Modern kitchen and dining area with wooden furnishings, hanging lights, and contemporary art on the walls.
The dining room at Cove. Photo: Sean Davidson

Complementing the pared-down palette are custom cherry and ash wood tables by Grainwood Studio perched underneath hand-forged pendant lighting by ceramicist Shane Gabier. “Nothing is necessarily the most luxurious material,” McGarry reflects, “but craftsmanship transforms it into a luxurious object.” In Manhattan, space itself is a luxury. Yet Cove’s cabin-like interior never feels sparse, owing to Hay chairs, Maharam sheer curtains, and light-soaked floral paintings by Frederik Nystrup-Larsen that continually tease the eye between courses. McGarry also collaborated with Gabier and fellow ceramicists Rio Hito, Janaki Larsen, Matt Hallyburton, Jane Herold, and Phillip Kim to develop a custom line of dinnerware inspired by the shapes, colors, and sizes of vintage objects discovered during travels in Japan. “That trip made me realize you could serve the most simple food on a beautiful ceramic and it instantly elevates it,” he says. A selection of these objects will be available for purchase at Gem Home.  

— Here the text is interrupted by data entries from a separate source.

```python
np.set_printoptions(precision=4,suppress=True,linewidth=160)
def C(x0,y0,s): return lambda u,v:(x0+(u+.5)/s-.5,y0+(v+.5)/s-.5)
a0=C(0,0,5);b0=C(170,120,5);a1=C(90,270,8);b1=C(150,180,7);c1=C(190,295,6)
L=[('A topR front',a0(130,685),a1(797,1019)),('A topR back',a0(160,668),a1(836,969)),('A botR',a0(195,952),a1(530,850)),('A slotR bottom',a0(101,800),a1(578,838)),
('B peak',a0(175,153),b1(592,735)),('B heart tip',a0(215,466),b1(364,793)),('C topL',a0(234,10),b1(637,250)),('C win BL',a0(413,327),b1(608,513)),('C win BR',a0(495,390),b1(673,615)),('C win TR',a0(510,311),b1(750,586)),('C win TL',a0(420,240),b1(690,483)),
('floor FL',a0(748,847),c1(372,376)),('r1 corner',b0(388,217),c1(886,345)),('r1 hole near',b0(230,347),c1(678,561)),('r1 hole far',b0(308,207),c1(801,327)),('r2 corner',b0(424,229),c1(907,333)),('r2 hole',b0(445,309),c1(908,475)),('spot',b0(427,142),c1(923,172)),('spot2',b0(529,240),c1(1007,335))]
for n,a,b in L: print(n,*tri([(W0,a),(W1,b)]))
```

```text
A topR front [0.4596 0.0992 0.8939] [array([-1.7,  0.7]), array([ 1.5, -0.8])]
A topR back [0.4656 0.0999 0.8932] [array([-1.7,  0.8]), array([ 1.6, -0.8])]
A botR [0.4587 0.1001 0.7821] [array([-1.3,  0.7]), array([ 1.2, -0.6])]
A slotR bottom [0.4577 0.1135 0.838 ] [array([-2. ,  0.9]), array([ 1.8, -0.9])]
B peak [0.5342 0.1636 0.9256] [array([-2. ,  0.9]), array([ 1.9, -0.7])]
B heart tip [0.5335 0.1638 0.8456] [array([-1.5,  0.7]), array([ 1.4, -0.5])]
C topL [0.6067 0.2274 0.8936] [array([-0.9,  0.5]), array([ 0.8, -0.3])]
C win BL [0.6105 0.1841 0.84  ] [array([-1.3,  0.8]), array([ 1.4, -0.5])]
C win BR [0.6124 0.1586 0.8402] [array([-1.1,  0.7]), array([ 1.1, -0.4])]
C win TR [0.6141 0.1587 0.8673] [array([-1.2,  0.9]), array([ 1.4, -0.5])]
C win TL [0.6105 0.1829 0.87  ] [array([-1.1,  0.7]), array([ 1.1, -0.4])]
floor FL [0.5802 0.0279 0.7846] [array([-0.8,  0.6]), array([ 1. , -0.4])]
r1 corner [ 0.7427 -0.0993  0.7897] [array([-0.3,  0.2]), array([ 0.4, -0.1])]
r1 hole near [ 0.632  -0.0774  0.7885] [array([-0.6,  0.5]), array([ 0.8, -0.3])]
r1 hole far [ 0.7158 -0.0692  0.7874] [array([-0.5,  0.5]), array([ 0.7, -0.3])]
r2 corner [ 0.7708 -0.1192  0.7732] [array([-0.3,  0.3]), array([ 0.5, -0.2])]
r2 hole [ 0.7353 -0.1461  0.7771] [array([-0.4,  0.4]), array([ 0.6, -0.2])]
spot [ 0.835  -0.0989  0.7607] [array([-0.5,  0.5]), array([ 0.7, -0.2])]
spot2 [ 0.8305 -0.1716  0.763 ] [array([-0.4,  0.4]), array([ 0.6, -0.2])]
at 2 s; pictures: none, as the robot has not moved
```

Modern restaurant interior with wooden furniture, hanging lights, and a cozy atmosphere. Tables set with glasses and cutlery.
A view into the open kitchen. Photo: Sean Davidson
Interior of a stylish restaurant with wooden walls, simple wooden chairs, tables, and abstract paintings on the walls.
The paintings are by Frederik Nystrup-Larsen. Photo: Sean Davidson

If Gem got McGarry’s feet off the ground, perhaps Cove indicates growth without compromise. Visible from every seat, the open kitchen reinforces his desire to collapse barriers between diners and chefs, who will personally serve the dishes they cook. That touch, he explains, aims to deliver an elevated dining experience free of traditional formality. And he’s bringing heat. When asked what he’s most excited about ahead of the opening, he quipped “our Ansul system.”